A Secretaria de Desenvolvimento Social, por meio de assessoria, informou que, através dos equipamentos da proteção básica, tais como Centro de Referência em Assistência Social (Cras) e Serviços de Convivência e Fortalecimento de Vínculos, trabalha sobre o tema “violência sexual contra crianças e adolescentes”, durante todo o ano, em ações preventivas de vários tipos, como palestras e reuniões direcionadas, buscando sempre maior qualidade nos serviços prestados. Quanto à estrutura do Conselho Tutelar, a pasta afirma que algumas questões estruturais precisam e serão melhoradas, com objetivo de dar mais condição de trabalho ao órgão. Já sobre a Casa da Mulher, a Secretaria de Governo, informou que a contratação de um psicólogo especializado está em estudoAto de conscientização no Parque Halfeld
O Brasil foi um dos primeiros países a organizar uma legislação que seguisse os princípios da Convenção das Nações Unidas sobre os Direitos da Criança, criando, em 13 de julho de 1990, o Estatuto da Criança e do Adolescente (ECA). Desde o início, o ECA vem se consolidando como o principal instrumento de construção de políticas públicas para a promoção e garantia de direitos de crianças e adolescentes. A aprovação da Lei Menino Bernardo, que dispõe sobre o direito de crianças e adolescentes serem educadas livres de castigos físicos e humilhantes, assim como a sanção da lei que qualifica como crime hediondo a exploração sexual ou favorecimento à prostituição de crianças, adolescentes e vulneráveis, estão entre as conquistas do estatuto.

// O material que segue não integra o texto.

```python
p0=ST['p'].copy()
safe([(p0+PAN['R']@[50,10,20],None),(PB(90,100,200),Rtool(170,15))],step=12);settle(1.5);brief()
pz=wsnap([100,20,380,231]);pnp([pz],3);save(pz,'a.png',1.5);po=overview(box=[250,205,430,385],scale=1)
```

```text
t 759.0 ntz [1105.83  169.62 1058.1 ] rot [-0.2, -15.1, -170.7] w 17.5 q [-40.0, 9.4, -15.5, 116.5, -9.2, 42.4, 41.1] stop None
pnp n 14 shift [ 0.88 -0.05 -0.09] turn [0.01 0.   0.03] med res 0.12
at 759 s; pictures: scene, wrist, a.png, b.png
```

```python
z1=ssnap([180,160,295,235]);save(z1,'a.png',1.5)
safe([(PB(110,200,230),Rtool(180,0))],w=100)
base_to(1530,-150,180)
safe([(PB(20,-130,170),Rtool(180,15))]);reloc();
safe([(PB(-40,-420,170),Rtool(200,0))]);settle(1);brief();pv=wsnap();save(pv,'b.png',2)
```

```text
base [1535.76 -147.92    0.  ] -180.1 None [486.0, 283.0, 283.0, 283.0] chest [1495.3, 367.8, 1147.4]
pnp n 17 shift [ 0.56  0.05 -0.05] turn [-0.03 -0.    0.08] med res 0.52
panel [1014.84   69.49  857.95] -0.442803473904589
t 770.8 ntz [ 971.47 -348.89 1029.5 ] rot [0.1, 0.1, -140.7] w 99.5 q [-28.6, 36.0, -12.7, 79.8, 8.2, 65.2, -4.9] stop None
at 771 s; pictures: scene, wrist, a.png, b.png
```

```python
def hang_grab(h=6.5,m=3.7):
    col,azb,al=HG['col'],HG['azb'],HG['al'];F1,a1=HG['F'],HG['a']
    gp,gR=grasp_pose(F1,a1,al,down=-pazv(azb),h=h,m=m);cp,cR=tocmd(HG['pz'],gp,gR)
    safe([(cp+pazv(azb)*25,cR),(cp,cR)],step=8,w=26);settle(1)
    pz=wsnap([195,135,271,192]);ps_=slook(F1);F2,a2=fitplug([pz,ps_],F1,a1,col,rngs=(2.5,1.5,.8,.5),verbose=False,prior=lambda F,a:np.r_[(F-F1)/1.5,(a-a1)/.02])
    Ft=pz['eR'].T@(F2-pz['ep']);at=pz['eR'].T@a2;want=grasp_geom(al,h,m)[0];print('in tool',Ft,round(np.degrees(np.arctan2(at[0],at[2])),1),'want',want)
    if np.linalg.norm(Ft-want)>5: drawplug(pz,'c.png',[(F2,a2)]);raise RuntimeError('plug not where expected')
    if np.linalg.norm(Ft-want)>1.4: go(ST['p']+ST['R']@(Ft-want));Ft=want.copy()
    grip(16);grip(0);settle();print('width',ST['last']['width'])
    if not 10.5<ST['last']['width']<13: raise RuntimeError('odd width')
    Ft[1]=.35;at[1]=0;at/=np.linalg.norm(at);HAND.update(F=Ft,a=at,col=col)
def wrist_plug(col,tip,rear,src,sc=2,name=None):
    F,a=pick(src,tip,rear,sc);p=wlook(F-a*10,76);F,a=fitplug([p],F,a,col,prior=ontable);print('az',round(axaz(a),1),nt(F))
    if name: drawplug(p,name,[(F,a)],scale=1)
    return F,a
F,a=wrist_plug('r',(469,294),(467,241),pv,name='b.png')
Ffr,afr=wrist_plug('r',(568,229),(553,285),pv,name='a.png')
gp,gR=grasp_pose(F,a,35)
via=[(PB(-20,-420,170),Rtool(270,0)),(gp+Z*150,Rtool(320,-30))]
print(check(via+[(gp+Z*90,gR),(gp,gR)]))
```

Para comemorar os 27 anos do ECA, o Conselho Tutelar, em parceria com a Prefeitura e a Comissão de Defesa dos Direitos da Criança e do Adolescente da Câmara, promove, nesta quinta-feira, entre 11h e 13h, um ato de conscientização no Parque Halfeld, em frente à escadaria da Câmara. “A ideia é concentrar toda a rede de combate ao abuso sexual contra crianças e adolescentes com a finalidade de chamar a atenção da população no que diz respeito à prevenção do crime”, afirmou o conselheiro tutelar, Laurindo Rodrigues.